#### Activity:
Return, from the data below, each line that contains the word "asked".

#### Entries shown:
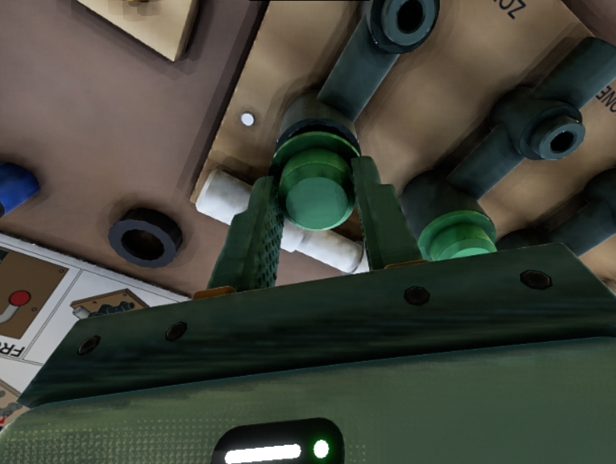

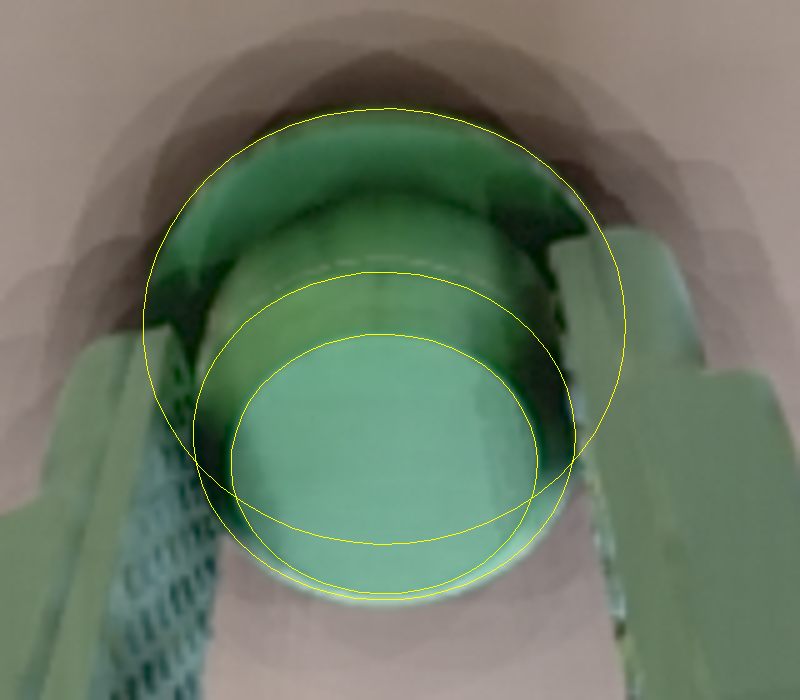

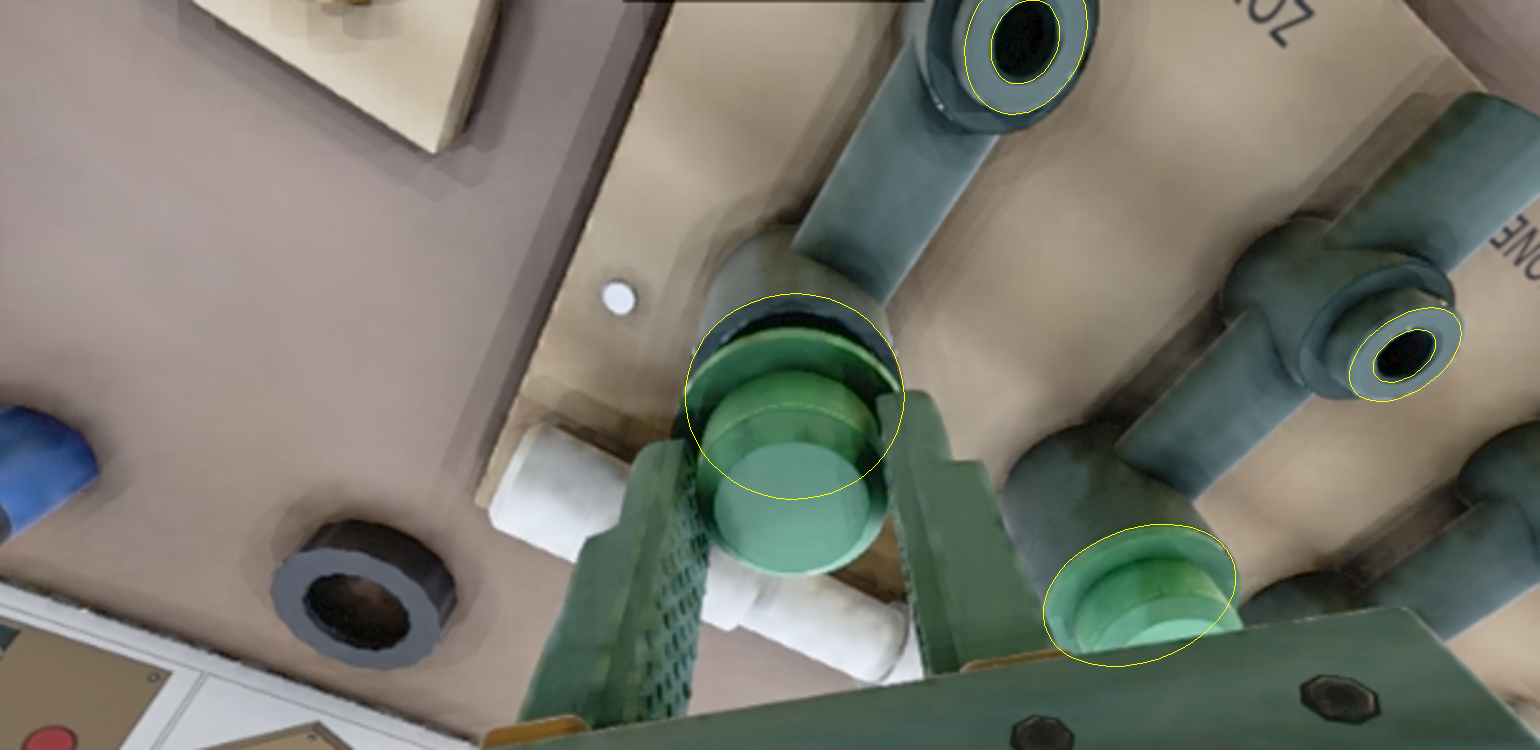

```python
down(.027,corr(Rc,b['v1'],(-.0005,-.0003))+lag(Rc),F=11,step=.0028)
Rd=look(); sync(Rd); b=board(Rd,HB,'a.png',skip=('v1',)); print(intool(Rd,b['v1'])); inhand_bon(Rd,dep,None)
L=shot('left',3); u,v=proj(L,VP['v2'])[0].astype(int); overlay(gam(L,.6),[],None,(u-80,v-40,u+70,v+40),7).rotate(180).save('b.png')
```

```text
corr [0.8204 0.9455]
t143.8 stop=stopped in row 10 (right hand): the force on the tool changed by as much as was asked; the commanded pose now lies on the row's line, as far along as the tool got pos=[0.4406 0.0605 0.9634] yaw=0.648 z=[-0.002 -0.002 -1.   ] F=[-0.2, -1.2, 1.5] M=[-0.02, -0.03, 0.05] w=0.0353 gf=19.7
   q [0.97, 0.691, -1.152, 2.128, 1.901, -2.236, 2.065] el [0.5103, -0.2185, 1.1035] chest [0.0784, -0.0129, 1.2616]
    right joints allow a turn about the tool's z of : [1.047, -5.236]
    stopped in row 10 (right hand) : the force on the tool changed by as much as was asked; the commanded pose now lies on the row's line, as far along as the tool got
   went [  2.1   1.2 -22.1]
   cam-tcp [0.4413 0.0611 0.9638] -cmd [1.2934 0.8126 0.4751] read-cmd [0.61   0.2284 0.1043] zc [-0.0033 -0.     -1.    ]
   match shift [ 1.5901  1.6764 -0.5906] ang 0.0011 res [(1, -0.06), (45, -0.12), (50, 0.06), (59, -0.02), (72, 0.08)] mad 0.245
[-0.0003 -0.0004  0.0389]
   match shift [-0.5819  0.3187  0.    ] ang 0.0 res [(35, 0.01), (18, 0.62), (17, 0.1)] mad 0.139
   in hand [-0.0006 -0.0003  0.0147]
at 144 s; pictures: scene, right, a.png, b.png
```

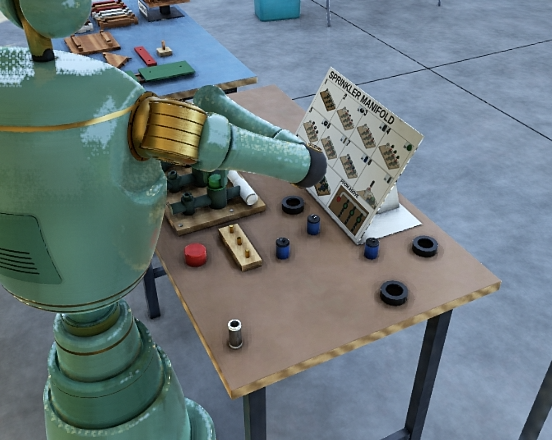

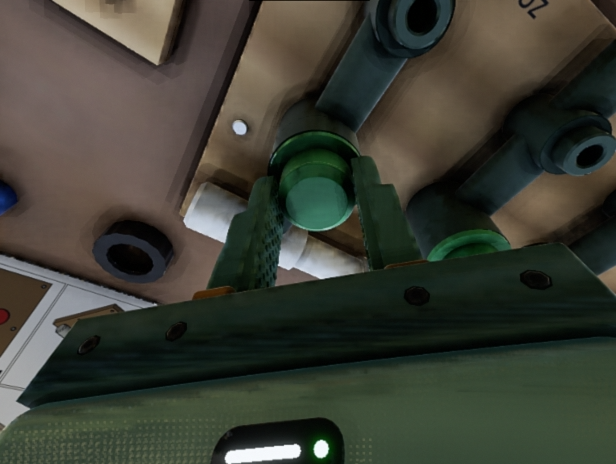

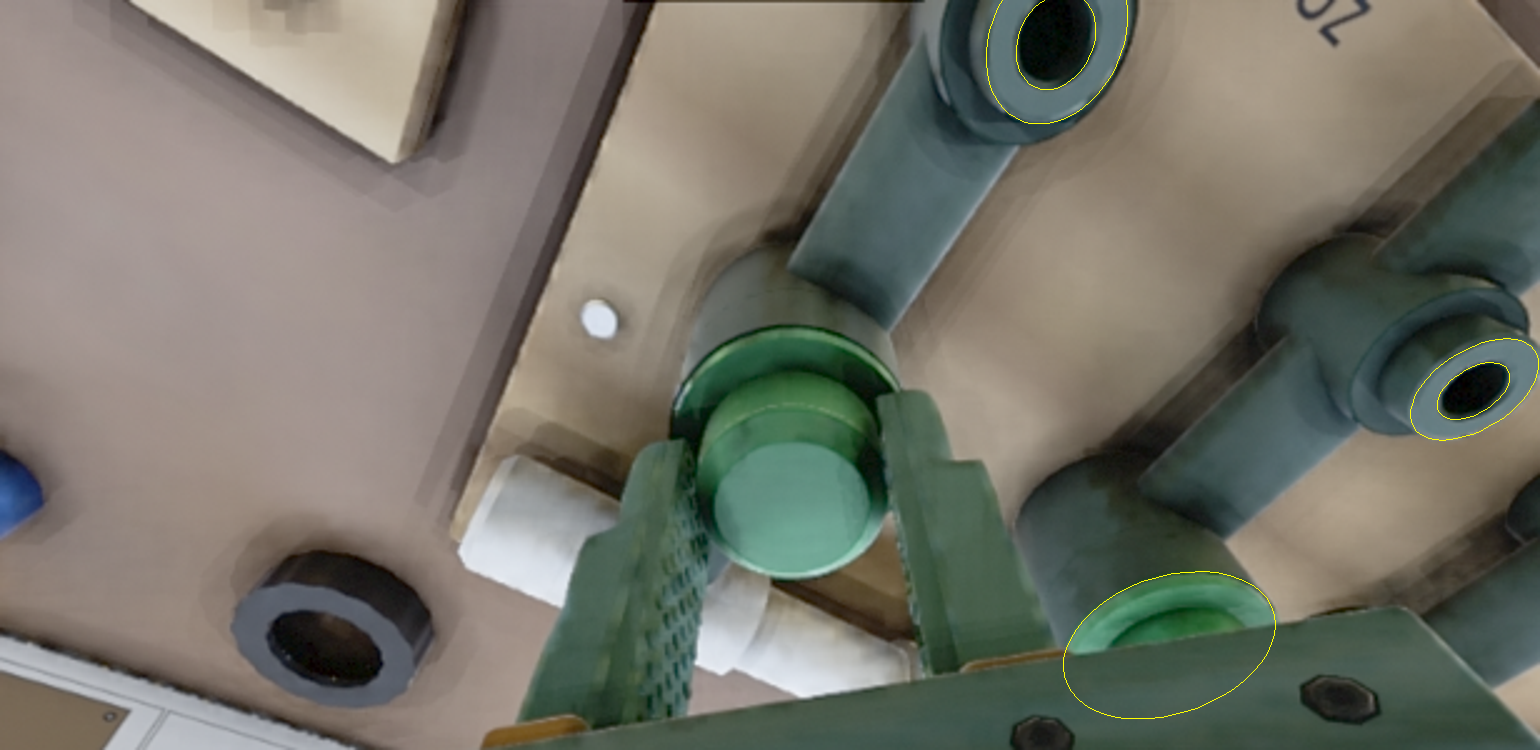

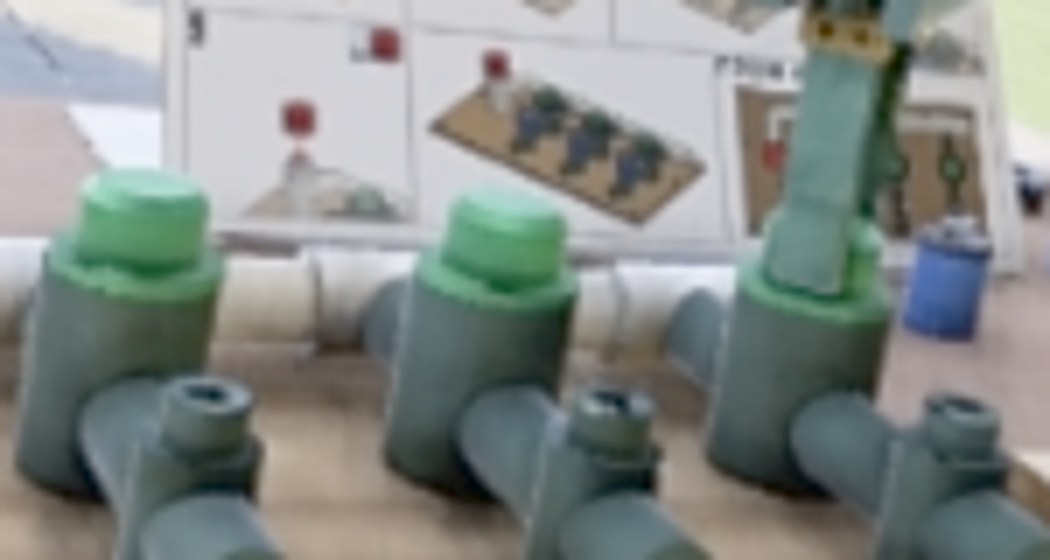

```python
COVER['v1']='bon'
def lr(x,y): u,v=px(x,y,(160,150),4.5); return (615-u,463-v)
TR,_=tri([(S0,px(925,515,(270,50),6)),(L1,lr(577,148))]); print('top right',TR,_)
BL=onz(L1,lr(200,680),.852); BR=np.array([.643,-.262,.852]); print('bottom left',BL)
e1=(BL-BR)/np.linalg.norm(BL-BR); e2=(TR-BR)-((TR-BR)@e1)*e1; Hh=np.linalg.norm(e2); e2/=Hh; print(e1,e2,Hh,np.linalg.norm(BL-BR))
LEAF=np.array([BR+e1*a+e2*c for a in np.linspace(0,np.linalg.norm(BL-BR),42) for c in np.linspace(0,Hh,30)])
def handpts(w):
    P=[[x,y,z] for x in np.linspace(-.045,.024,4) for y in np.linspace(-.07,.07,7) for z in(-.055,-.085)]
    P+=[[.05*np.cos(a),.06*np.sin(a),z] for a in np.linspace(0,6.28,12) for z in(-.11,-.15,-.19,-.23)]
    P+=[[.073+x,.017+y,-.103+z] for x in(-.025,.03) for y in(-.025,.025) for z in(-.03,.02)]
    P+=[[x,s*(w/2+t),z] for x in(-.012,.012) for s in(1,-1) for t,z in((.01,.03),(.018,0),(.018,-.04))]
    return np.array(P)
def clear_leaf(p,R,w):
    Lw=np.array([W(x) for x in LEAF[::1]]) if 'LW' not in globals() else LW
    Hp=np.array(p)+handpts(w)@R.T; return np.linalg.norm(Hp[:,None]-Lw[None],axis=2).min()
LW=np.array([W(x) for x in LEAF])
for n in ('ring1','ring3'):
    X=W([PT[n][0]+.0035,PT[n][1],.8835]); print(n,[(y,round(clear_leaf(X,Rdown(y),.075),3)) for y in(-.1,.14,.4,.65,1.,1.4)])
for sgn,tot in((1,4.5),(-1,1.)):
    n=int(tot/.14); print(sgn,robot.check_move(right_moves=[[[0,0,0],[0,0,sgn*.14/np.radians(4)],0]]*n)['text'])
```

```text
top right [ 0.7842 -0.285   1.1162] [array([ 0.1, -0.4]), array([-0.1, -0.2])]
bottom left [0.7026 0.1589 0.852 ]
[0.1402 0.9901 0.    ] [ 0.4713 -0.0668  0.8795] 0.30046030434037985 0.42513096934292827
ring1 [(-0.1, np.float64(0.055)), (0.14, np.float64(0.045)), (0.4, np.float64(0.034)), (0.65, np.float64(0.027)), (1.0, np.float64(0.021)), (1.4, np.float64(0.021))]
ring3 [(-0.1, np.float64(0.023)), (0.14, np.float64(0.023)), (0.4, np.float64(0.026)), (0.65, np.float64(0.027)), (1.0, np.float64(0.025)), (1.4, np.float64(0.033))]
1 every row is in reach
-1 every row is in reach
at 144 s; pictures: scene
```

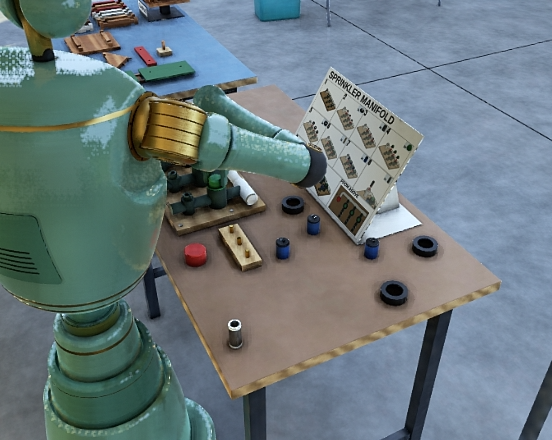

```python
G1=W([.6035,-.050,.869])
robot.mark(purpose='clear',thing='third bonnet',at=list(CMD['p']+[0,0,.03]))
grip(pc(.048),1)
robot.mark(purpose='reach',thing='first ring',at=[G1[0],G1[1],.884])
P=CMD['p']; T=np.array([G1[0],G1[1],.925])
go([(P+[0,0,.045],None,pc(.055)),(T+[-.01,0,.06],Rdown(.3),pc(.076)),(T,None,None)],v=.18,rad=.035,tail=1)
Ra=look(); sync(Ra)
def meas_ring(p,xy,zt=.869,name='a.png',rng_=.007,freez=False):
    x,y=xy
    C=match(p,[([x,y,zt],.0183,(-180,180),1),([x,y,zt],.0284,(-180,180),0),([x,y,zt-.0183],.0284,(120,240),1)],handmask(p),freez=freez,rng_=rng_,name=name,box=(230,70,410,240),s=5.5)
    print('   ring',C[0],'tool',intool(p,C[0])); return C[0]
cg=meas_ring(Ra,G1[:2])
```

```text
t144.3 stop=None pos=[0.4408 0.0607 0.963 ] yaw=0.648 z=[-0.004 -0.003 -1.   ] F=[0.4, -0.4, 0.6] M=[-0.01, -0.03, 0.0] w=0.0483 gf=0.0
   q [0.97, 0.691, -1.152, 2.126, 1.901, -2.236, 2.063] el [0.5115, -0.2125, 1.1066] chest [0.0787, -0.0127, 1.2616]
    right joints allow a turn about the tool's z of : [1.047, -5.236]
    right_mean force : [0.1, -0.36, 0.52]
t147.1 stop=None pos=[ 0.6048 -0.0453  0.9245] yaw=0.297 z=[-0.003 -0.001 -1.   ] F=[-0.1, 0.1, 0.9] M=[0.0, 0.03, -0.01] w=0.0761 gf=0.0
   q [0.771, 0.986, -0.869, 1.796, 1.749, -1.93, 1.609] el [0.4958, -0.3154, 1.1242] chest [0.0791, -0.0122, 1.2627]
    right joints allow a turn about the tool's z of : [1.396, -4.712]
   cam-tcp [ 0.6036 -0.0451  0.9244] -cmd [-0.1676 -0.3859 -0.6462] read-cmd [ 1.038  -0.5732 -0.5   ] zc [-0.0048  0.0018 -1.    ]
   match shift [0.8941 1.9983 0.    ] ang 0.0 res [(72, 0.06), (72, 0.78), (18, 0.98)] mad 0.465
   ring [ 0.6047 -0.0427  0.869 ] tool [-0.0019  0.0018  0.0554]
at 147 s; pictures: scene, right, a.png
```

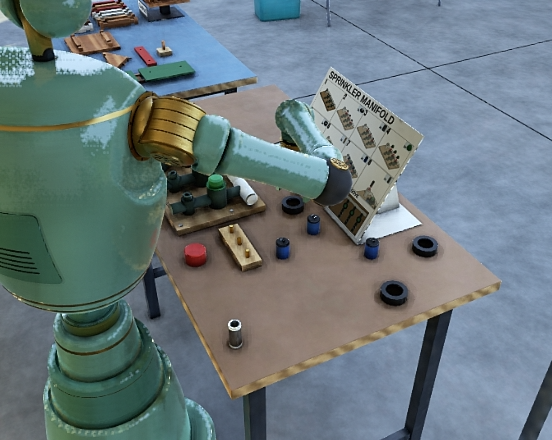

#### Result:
t143.8 stop=stopped in row 10 (right hand): the force on the tool changed by as much as was asked; the commanded pose now lies on the row's line, as far along as the tool got pos=[0.4406 0.0605 0.9634] yaw=0.648 z=[-0.002 -0.002 -1.   ] F=[-0.2, -1.2, 1.5] M=[-0.02, -0.03, 0.05] w=0.0353 gf=19.7
    stopped in row 10 (right hand) : the force on the tool changed by as much as was asked; the commanded pose now lies on the row's line, as far along as the tool got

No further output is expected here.